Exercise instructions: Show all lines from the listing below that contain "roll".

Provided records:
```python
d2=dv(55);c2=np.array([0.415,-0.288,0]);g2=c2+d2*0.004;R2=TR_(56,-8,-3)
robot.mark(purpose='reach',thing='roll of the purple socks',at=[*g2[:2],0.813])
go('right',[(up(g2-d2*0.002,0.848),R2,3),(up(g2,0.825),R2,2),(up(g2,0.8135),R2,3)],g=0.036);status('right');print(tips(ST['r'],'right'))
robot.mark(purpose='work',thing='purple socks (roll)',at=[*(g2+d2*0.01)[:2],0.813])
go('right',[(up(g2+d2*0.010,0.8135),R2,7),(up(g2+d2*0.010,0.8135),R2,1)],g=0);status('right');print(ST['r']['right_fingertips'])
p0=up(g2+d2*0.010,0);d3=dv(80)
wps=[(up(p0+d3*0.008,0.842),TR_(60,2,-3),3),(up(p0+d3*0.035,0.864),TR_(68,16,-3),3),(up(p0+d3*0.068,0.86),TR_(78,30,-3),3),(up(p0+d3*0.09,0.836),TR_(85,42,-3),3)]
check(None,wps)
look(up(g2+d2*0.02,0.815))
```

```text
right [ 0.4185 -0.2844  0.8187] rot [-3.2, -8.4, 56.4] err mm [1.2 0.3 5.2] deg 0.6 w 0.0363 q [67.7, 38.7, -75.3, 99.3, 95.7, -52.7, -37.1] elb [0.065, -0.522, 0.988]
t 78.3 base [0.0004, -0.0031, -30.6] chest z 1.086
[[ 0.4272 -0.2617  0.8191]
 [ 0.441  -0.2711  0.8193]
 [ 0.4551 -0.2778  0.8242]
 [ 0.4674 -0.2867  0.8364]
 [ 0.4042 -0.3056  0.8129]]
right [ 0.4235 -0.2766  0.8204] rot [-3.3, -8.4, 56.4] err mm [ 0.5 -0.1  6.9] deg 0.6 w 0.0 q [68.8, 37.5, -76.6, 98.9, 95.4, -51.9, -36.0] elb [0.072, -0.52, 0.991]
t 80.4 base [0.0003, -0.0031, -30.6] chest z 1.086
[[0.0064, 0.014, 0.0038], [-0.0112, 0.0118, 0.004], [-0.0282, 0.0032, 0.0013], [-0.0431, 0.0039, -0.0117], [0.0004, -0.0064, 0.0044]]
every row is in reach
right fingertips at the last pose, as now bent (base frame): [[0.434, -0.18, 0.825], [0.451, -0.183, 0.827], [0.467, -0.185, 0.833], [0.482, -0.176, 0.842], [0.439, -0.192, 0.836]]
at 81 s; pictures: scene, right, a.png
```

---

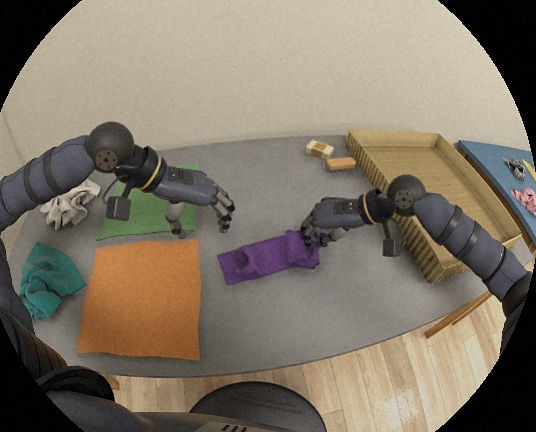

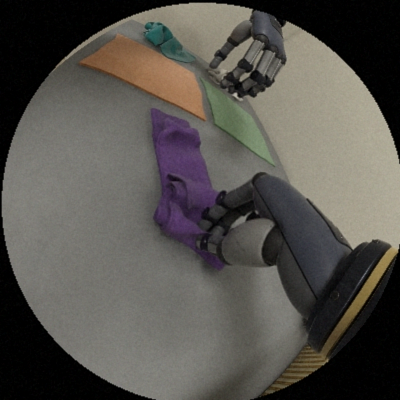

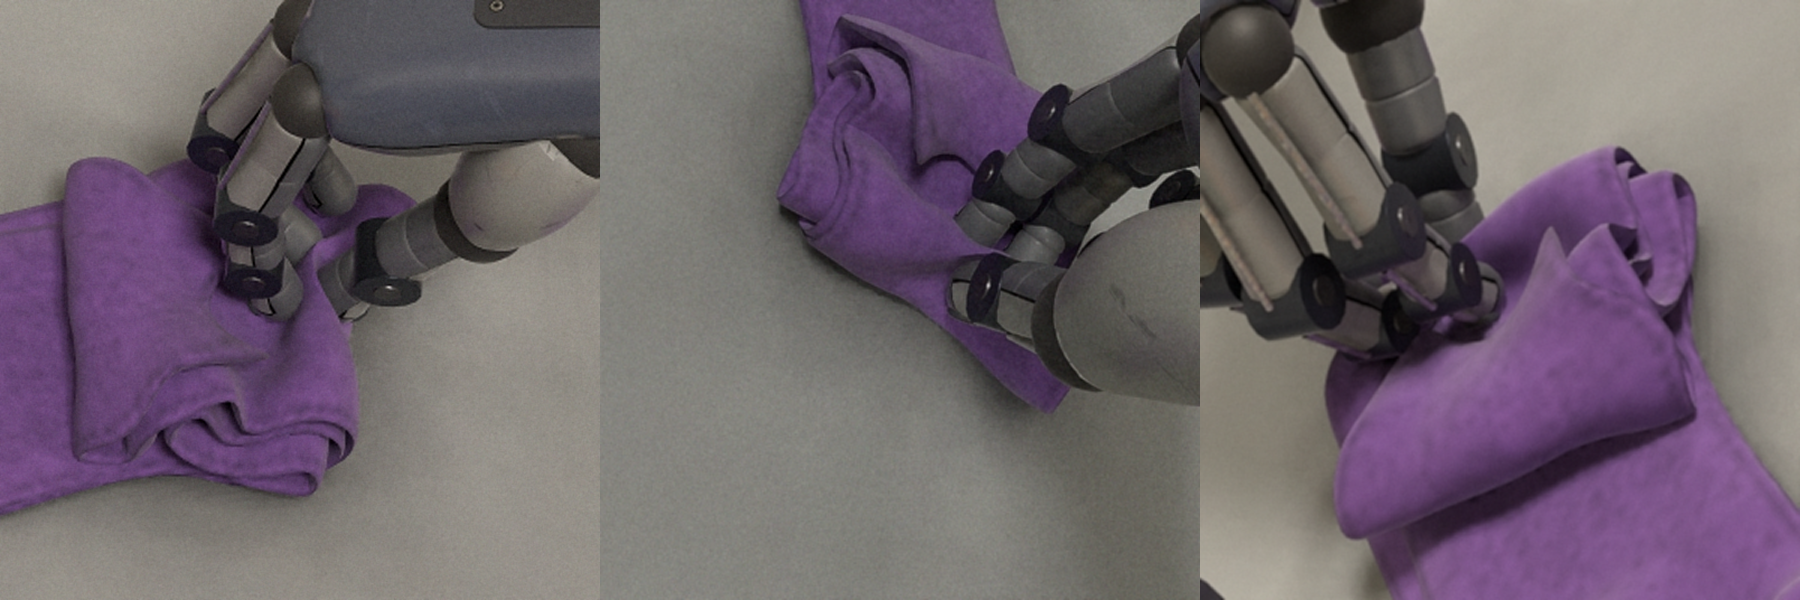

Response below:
robot.mark(purpose='reach',thing='roll of the purple socks',at=[*g2[:2],0.813])
robot.mark(purpose='work',thing='purple socks (roll)',at=[*(g2+d2*0.01)[:2],0.813])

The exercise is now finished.